The enterprise software company is grappling with material “near-term new business challenges,” evidenced in an alarming 46% year-on-year decline in revenue to about $53 million in the fourth quarter.
Additionally, execution risk tied to its high-stakes business turnaround and the “loss of day-to-day involvement of founder and visionary Thomas M. Siebel” could make it increasingly difficult for C3 shares to recover in 2026, Walravens added.
Note that C3.ai now sits decisively below all of its major moving averages (MAs), reinforcing that bears have firmly taken control across multiple timeframes.
Shifting Market Dynamics Could Hurt C3.ai Shares Further
Beyond internal turmoil, Citizens cautions against buying the post-earnings dip also because the broader landscape is becoming increasingly hostile for C3 stock.
Walravens highlighted a fundamental “market shift toward horizontal GenAI platforms,” where enterprises are choosing broad, integrated ecosystems over C3.ai’s niche-oriented applications.

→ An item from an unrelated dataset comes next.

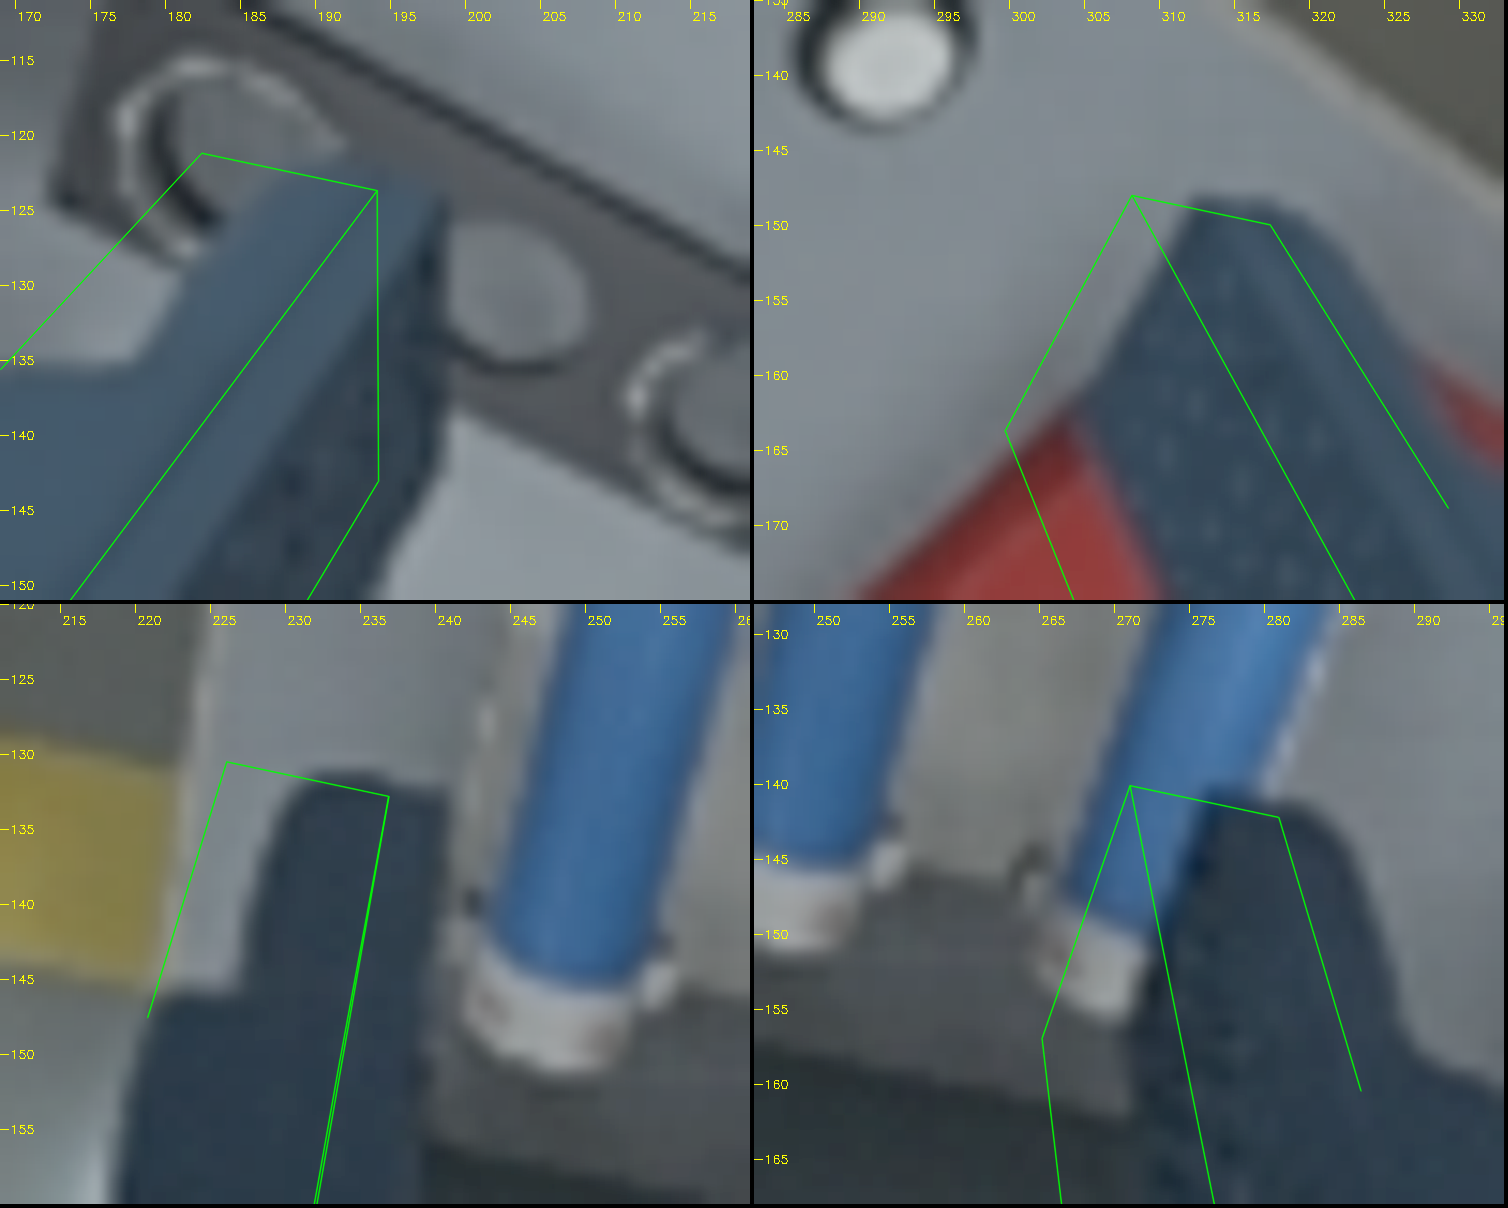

This trend is fueling intense competition from software behemoths.
Microsoft (MSFT) and Salesforce (CRM) are embedding AI natively into existing workflows, while data titans like Snowflake (SNOW) and Databricks are capturing the foundational layers of the artificial intelligence stack.
Against these well-capitalized horizontal platforms, C3.ai’s proprietary solutions risk being marginalized as the industry consolidates around the biggest players, Walravens concluded.
What’s the Consensus Rating on C3.ai?
Heading into the Q4 earnings print, Wall Street had a consensus “Hold” rating on AI shares, with a mean target of about $14.
However, it’s reasonable to assume that analysts will downwardly revise their estimates following C3.ai’s disappointing fourth-quarter release.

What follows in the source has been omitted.